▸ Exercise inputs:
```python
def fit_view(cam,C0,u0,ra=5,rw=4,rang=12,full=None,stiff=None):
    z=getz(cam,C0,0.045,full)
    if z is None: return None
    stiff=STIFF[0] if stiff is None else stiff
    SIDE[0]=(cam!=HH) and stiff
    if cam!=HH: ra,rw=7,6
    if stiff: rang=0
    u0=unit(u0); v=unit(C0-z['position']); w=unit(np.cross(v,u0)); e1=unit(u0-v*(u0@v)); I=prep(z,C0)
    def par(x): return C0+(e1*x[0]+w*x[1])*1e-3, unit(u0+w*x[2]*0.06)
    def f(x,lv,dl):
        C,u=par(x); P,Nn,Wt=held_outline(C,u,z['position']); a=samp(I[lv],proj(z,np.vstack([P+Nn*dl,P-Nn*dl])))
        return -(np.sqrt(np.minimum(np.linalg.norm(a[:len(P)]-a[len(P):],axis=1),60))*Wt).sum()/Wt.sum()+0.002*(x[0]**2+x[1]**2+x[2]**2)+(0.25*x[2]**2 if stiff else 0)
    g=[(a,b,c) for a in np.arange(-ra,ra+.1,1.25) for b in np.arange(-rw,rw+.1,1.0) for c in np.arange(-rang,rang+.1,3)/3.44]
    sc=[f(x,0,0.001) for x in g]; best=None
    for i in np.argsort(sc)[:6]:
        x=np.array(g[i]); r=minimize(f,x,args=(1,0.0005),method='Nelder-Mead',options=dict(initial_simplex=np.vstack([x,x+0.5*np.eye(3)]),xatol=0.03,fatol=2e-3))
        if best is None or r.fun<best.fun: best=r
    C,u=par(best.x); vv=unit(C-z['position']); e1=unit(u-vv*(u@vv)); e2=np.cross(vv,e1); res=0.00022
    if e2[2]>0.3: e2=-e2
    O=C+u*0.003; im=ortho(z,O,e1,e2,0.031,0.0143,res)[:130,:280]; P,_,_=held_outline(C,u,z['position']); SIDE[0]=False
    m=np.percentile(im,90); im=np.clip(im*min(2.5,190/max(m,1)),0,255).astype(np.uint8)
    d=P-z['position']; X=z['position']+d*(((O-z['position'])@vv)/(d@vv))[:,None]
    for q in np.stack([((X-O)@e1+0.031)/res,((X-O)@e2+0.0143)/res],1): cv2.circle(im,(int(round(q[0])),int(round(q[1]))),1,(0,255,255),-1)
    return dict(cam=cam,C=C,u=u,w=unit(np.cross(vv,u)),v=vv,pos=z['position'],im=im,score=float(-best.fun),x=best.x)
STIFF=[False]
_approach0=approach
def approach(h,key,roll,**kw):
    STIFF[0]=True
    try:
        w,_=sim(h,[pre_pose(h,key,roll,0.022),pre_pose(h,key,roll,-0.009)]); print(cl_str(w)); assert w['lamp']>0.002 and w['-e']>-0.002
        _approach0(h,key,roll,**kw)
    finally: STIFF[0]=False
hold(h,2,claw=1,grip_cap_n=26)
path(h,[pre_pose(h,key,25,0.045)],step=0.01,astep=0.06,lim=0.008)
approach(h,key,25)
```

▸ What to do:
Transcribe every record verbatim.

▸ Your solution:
```python
def fit_view(cam,C0,u0,ra=5,rw=4,rang=12,full=None,stiff=None):
    z=getz(cam,C0,0.045,full)
    if z is None: return None
    stiff=STIFF[0] if stiff is None else stiff
    SIDE[0]=(cam!=HH) and stiff
    if cam!=HH: ra,rw=7,6
    if stiff: rang=0
    u0=unit(u0); v=unit(C0-z['position']); w=unit(np.cross(v,u0)); e1=unit(u0-v*(u0@v)); I=prep(z,C0)
    def par(x): return C0+(e1*x[0]+w*x[1])*1e-3, unit(u0+w*x[2]*0.06)
    def f(x,lv,dl):
        C,u=par(x); P,Nn,Wt=held_outline(C,u,z['position']); a=samp(I[lv],proj(z,np.vstack([P+Nn*dl,P-Nn*dl])))
        return -(np.sqrt(np.minimum(np.linalg.norm(a[:len(P)]-a[len(P):],axis=1),60))*Wt).sum()/Wt.sum()+0.002*(x[0]**2+x[1]**2+x[2]**2)+(0.25*x[2]**2 if stiff else 0)
    g=[(a,b,c) for a in np.arange(-ra,ra+.1,1.25) for b in np.arange(-rw,rw+.1,1.0) for c in np.arange(-rang,rang+.1,3)/3.44]
    sc=[f(x,0,0.001) for x in g]; best=None
    for i in np.argsort(sc)[:6]:
        x=np.array(g[i]); r=minimize(f,x,args=(1,0.0005),method='Nelder-Mead',options=dict(initial_simplex=np.vstack([x,x+0.5*np.eye(3)]),xatol=0.03,fatol=2e-3))
        if best is None or r.fun<best.fun: best=r
    C,u=par(best.x); vv=unit(C-z['position']); e1=unit(u-vv*(u@vv)); e2=np.cross(vv,e1); res=0.00022
    if e2[2]>0.3: e2=-e2
    O=C+u*0.003; im=ortho(z,O,e1,e2,0.031,0.0143,res)[:130,:280]; P,_,_=held_outline(C,u,z['position']); SIDE[0]=False
    m=np.percentile(im,90); im=np.clip(im*min(2.5,190/max(m,1)),0,255).astype(np.uint8)
    d=P-z['position']; X=z['position']+d*(((O-z['position'])@vv)/(d@vv))[:,None]
    for q in np.stack([((X-O)@e1+0.031)/res,((X-O)@e2+0.0143)/res],1): cv2.circle(im,(int(round(q[0])),int(round(q[1]))),1,(0,255,255),-1)
    return dict(cam=cam,C=C,u=u,w=unit(np.cross(vv,u)),v=vv,pos=z['position'],im=im,score=float(-best.fun),x=best.x)
STIFF=[False]
_approach0=approach
def approach(h,key,roll,**kw):
    STIFF[0]=True
    try:
        w,_=sim(h,[pre_pose(h,key,roll,0.022),pre_pose(h,key,roll,-0.009)]); print(cl_str(w)); assert w['lamp']>0.002 and w['-e']>-0.002
        _approach0(h,key,roll,**kw)
    finally: STIFF[0]=False
hold(h,2,claw=1,grip_cap_n=26)
path(h,[pre_pose(h,key,25,0.045)],step=0.01,astep=0.06,lim=0.008)
approach(h,key,25)
```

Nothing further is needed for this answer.